Он, герой, храбрый и мужественный воин, стал теперь посторонним человеком.

* * *

В апреле из смоленской почтовой конторы в Красновидово доставили письмо. Адресовано оно было Александре Селиверстовой, отправителем значился Владимир Николаевич Ворт. Он сообщал о гибели полковника Селиверстова. Ворта Сашенька хорошо помнила по Петербургу, даже пыталась протежировать ему в его ухаживаниях за Натали Нелидовой, своей знакомой по пансиону. Владимир был дружен с Селиверстовыми и теперь счел своим долгом и так далее. Алексей Кириллович был убит картечью во время контратаки французов в деле при Нюбурге. Сам Ворт при том не присутствовал, но уверен, что его друг принял смерть достойно, как подобает офицеру и христианину. Погребен Селиверстов у местной церкви вмести с другими павшими за Веру, Царя и Отчество русскими воинами. Место это Ворту известно. Затем следовали соответствующие соболезнования, корреспондент брал на себя смелость предложить вдове полковника возможную и посильную помощь, буде в оной возникнет необходимость… Память о друге… Искренняя благожелательность… Христианский долг… Подпись.

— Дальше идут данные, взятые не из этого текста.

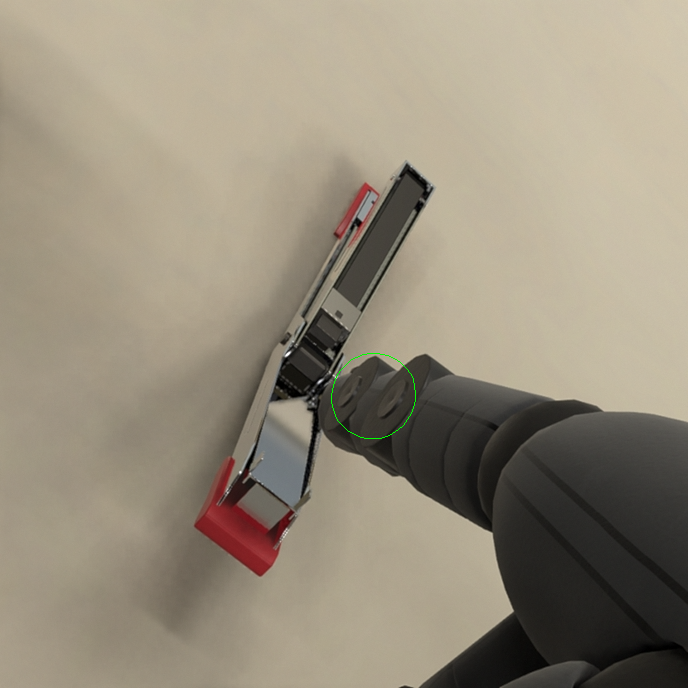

Сашенька долго смотрела в окно. Пушистая верба чуть покачивала ветками, усеянными желтыми нежными цветами, похожими на заячьи хвостики. Зеленая лужайка перед домом. На ней неугомонный Никита рубится с деревенскими мальчишками в «чижа». Дети весело гомонят, солнце светит. В руке у Сашеньки замер листок бумаги. Серый, равнодушный. Мертвый. Смерть – жизнь. Смерть – жизнь. Сколько раз за последние полгода эта жутковатая загадка предлагалась ей к решению? Норовистая судьбинушка, держащая кулачки за спиной: «А ну, угадай, в какой руке?» Судьба… Есть ли она? Или это просто цепь причин и следствий, связующая нас с рождения до могилы? Как все это тогда пошло и скучно!

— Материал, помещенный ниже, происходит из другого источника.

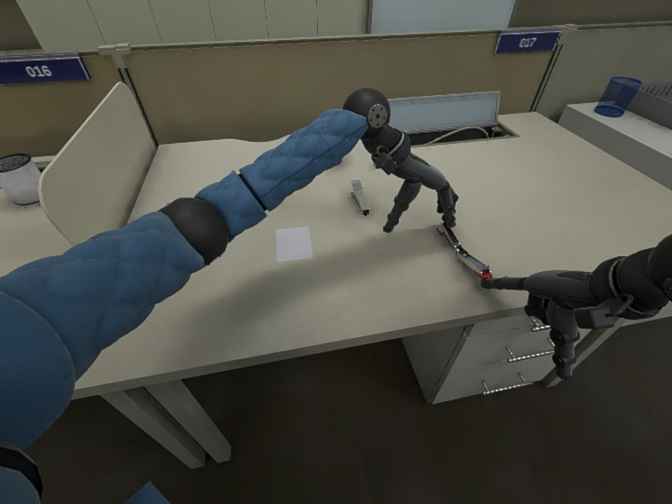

Вот. У нее убили мужа. И что? Ничего. Он не угадал, в какой руке жизнь. Так же раньше или позже не угадаем и все мы. Можно плакать. Можно вот так смотреть в окно, можно верить в Божественный промысел и в смерть как в дар избавляющий. А вот жить нужно. Нужно жить. Тяжело, но нужно. Жизнь не игра, не цепь связующая, а Божий дар, что бы там ни твердили все эти философы вкупе с энциклопедистами.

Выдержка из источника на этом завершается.